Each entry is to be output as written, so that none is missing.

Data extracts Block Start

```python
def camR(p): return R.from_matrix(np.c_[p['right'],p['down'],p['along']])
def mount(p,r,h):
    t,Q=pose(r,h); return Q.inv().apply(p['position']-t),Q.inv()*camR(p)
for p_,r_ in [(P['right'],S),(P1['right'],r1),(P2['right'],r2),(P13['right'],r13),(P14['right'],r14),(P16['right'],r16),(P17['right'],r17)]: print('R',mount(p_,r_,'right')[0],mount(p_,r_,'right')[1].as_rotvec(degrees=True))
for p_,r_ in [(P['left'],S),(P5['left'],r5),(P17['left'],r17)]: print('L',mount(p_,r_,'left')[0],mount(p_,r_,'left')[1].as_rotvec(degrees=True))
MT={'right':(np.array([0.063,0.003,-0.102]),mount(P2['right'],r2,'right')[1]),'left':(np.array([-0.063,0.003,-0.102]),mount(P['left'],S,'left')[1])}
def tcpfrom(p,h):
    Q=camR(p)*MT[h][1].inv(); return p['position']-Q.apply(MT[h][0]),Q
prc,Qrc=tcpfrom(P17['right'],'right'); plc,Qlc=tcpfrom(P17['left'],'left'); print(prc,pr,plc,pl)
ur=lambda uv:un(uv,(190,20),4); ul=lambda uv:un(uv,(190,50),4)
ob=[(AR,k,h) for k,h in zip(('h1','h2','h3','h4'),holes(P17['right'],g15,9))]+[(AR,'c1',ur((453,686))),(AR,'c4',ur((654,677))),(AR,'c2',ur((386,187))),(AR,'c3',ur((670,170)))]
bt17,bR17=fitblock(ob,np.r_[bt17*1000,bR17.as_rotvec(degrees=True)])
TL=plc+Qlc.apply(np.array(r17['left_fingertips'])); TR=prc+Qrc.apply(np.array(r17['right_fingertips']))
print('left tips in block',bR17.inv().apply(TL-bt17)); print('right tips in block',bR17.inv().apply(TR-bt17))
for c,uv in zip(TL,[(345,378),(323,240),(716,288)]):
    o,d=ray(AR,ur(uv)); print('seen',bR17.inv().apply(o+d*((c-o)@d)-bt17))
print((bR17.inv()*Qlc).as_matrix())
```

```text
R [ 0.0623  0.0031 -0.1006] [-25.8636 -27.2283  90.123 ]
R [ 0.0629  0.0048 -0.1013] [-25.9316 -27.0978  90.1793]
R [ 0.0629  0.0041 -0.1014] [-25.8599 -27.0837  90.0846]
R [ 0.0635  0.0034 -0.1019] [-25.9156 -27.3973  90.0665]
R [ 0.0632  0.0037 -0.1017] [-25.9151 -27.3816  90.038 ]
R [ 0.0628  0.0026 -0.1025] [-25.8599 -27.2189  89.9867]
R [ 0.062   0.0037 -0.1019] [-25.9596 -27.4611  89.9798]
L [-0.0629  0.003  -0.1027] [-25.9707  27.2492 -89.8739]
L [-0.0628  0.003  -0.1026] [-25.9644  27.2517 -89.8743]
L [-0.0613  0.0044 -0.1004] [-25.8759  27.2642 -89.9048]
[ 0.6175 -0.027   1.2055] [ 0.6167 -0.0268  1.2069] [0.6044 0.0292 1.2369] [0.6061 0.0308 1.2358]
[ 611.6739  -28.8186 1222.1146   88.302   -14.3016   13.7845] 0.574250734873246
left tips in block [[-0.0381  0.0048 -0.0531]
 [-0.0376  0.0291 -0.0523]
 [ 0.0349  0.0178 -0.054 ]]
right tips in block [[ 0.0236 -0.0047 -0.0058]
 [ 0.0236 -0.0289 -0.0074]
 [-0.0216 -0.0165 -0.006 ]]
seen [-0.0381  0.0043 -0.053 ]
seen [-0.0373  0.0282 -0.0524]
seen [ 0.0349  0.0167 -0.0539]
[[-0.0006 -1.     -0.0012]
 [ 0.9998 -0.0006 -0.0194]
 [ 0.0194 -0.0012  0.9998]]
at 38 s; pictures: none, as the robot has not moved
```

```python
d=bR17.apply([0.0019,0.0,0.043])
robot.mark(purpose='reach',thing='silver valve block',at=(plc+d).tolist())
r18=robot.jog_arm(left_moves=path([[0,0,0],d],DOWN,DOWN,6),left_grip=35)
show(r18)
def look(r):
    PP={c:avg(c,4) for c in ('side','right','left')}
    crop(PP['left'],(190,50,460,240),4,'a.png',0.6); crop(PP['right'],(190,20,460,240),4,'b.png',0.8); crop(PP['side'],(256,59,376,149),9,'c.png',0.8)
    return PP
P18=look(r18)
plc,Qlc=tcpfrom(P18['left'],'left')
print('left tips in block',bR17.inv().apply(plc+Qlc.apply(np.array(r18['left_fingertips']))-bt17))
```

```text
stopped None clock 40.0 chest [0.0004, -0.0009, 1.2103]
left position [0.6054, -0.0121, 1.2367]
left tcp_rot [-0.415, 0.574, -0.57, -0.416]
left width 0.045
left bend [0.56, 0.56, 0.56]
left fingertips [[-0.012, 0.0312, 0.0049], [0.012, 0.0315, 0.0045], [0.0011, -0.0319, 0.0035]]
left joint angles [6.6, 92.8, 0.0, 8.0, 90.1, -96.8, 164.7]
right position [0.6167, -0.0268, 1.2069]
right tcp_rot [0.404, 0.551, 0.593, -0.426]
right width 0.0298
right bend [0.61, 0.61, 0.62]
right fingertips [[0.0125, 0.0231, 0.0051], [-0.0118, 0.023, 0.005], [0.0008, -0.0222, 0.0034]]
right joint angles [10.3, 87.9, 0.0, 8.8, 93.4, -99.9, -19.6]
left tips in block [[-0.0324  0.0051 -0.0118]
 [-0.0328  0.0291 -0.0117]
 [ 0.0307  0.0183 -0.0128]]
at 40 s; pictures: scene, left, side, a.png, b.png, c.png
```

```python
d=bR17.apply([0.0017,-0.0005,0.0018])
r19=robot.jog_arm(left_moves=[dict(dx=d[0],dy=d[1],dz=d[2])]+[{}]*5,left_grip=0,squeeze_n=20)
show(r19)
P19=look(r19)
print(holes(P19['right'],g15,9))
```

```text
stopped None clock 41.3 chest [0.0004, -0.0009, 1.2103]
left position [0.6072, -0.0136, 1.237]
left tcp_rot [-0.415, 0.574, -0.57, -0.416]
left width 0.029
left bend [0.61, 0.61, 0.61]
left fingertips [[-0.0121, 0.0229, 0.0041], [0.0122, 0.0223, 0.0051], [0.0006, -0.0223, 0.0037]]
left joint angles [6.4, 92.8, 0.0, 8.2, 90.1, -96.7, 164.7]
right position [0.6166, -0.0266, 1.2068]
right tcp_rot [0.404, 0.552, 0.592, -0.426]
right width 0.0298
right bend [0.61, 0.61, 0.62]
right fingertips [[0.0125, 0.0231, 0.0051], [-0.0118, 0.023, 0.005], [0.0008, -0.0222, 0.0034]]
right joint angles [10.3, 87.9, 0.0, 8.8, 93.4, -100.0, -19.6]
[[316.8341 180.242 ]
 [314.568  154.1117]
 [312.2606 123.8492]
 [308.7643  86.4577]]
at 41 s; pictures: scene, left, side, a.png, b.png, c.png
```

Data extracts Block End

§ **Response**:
```python
def camR(p): return R.from_matrix(np.c_[p['right'],p['down'],p['along']])
def mount(p,r,h):
    t,Q=pose(r,h); return Q.inv().apply(p['position']-t),Q.inv()*camR(p)
for p_,r_ in [(P['right'],S),(P1['right'],r1),(P2['right'],r2),(P13['right'],r13),(P14['right'],r14),(P16['right'],r16),(P17['right'],r17)]: print('R',mount(p_,r_,'right')[0],mount(p_,r_,'right')[1].as_rotvec(degrees=True))
for p_,r_ in [(P['left'],S),(P5['left'],r5),(P17['left'],r17)]: print('L',mount(p_,r_,'left')[0],mount(p_,r_,'left')[1].as_rotvec(degrees=True))
MT={'right':(np.array([0.063,0.003,-0.102]),mount(P2['right'],r2,'right')[1]),'left':(np.array([-0.063,0.003,-0.102]),mount(P['left'],S,'left')[1])}
def tcpfrom(p,h):
    Q=camR(p)*MT[h][1].inv(); return p['position']-Q.apply(MT[h][0]),Q
prc,Qrc=tcpfrom(P17['right'],'right'); plc,Qlc=tcpfrom(P17['left'],'left'); print(prc,pr,plc,pl)
ur=lambda uv:un(uv,(190,20),4); ul=lambda uv:un(uv,(190,50),4)
ob=[(AR,k,h) for k,h in zip(('h1','h2','h3','h4'),holes(P17['right'],g15,9))]+[(AR,'c1',ur((453,686))),(AR,'c4',ur((654,677))),(AR,'c2',ur((386,187))),(AR,'c3',ur((670,170)))]
bt17,bR17=fitblock(ob,np.r_[bt17*1000,bR17.as_rotvec(degrees=True)])
TL=plc+Qlc.apply(np.array(r17['left_fingertips'])); TR=prc+Qrc.apply(np.array(r17['right_fingertips']))
print('left tips in block',bR17.inv().apply(TL-bt17)); print('right tips in block',bR17.inv().apply(TR-bt17))
for c,uv in zip(TL,[(345,378),(323,240),(716,288)]):
    o,d=ray(AR,ur(uv)); print('seen',bR17.inv().apply(o+d*((c-o)@d)-bt17))
print((bR17.inv()*Qlc).as_matrix())
```

```text
R [ 0.0623  0.0031 -0.1006] [-25.8636 -27.2283  90.123 ]
R [ 0.0629  0.0048 -0.1013] [-25.9316 -27.0978  90.1793]
R [ 0.0629  0.0041 -0.1014] [-25.8599 -27.0837  90.0846]
R [ 0.0635  0.0034 -0.1019] [-25.9156 -27.3973  90.0665]
R [ 0.0632  0.0037 -0.1017] [-25.9151 -27.3816  90.038 ]
R [ 0.0628  0.0026 -0.1025] [-25.8599 -27.2189  89.9867]
R [ 0.062   0.0037 -0.1019] [-25.9596 -27.4611  89.9798]
L [-0.0629  0.003  -0.1027] [-25.9707  27.2492 -89.8739]
L [-0.0628  0.003  -0.1026] [-25.9644  27.2517 -89.8743]
L [-0.0613  0.0044 -0.1004] [-25.8759  27.2642 -89.9048]
[ 0.6175 -0.027   1.2055] [ 0.6167 -0.0268  1.2069] [0.6044 0.0292 1.2369] [0.6061 0.0308 1.2358]
[ 611.6739  -28.8186 1222.1146   88.302   -14.3016   13.7845] 0.574250734873246
left tips in block [[-0.0381  0.0048 -0.0531]
 [-0.0376  0.0291 -0.0523]
 [ 0.0349  0.0178 -0.054 ]]
right tips in block [[ 0.0236 -0.0047 -0.0058]
 [ 0.0236 -0.0289 -0.0074]
 [-0.0216 -0.0165 -0.006 ]]
seen [-0.0381  0.0043 -0.053 ]
seen [-0.0373  0.0282 -0.0524]
seen [ 0.0349  0.0167 -0.0539]
[[-0.0006 -1.     -0.0012]
 [ 0.9998 -0.0006 -0.0194]
 [ 0.0194 -0.0012  0.9998]]
at 38 s; pictures: none, as the robot has not moved
```

```python
d=bR17.apply([0.0019,0.0,0.043])
robot.mark(purpose='reach',thing='silver valve block',at=(plc+d).tolist())
r18=robot.jog_arm(left_moves=path([[0,0,0],d],DOWN,DOWN,6),left_grip=35)
show(r18)
def look(r):
    PP={c:avg(c,4) for c in ('side','right','left')}
    crop(PP['left'],(190,50,460,240),4,'a.png',0.6); crop(PP['right'],(190,20,460,240),4,'b.png',0.8); crop(PP['side'],(256,59,376,149),9,'c.png',0.8)
    return PP
P18=look(r18)
plc,Qlc=tcpfrom(P18['left'],'left')
print('left tips in block',bR17.inv().apply(plc+Qlc.apply(np.array(r18['left_fingertips']))-bt17))
```

```text
stopped None clock 40.0 chest [0.0004, -0.0009, 1.2103]
left position [0.6054, -0.0121, 1.2367]
left tcp_rot [-0.415, 0.574, -0.57, -0.416]
left width 0.045
left bend [0.56, 0.56, 0.56]
left fingertips [[-0.012, 0.0312, 0.0049], [0.012, 0.0315, 0.0045], [0.0011, -0.0319, 0.0035]]
left joint angles [6.6, 92.8, 0.0, 8.0, 90.1, -96.8, 164.7]
right position [0.6167, -0.0268, 1.2069]
right tcp_rot [0.404, 0.551, 0.593, -0.426]
right width 0.0298
right bend [0.61, 0.61, 0.62]
right fingertips [[0.0125, 0.0231, 0.0051], [-0.0118, 0.023, 0.005], [0.0008, -0.0222, 0.0034]]
right joint angles [10.3, 87.9, 0.0, 8.8, 93.4, -99.9, -19.6]
left tips in block [[-0.0324  0.0051 -0.0118]
 [-0.0328  0.0291 -0.0117]
 [ 0.0307  0.0183 -0.0128]]
at 40 s; pictures: scene, left, side, a.png, b.png, c.png
```

```python
d=bR17.apply([0.0017,-0.0005,0.0018])
r19=robot.jog_arm(left_moves=[dict(dx=d[0],dy=d[1],dz=d[2])]+[{}]*5,left_grip=0,squeeze_n=20)
show(r19)
P19=look(r19)
print(holes(P19['right'],g15,9))
```

```text
stopped None clock 41.3 chest [0.0004, -0.0009, 1.2103]
left position [0.6072, -0.0136, 1.237]
left tcp_rot [-0.415, 0.574, -0.57, -0.416]
left width 0.029
left bend [0.61, 0.61, 0.61]
left fingertips [[-0.0121, 0.0229, 0.0041], [0.0122, 0.0223, 0.0051], [0.0006, -0.0223, 0.0037]]
left joint angles [6.4, 92.8, 0.0, 8.2, 90.1, -96.7, 164.7]
right position [0.6166, -0.0266, 1.2068]
right tcp_rot [0.404, 0.552, 0.592, -0.426]
right width 0.0298
right bend [0.61, 0.61, 0.62]
right fingertips [[0.0125, 0.0231, 0.0051], [-0.0118, 0.023, 0.005], [0.0008, -0.0222, 0.0034]]
right joint angles [10.3, 87.9, 0.0, 8.8, 93.4, -100.0, -19.6]
[[316.8341 180.242 ]
 [314.568  154.1117]
 [312.2606 123.8492]
 [308.7643  86.4577]]
at 41 s; pictures: scene, left, side, a.png, b.png, c.png
```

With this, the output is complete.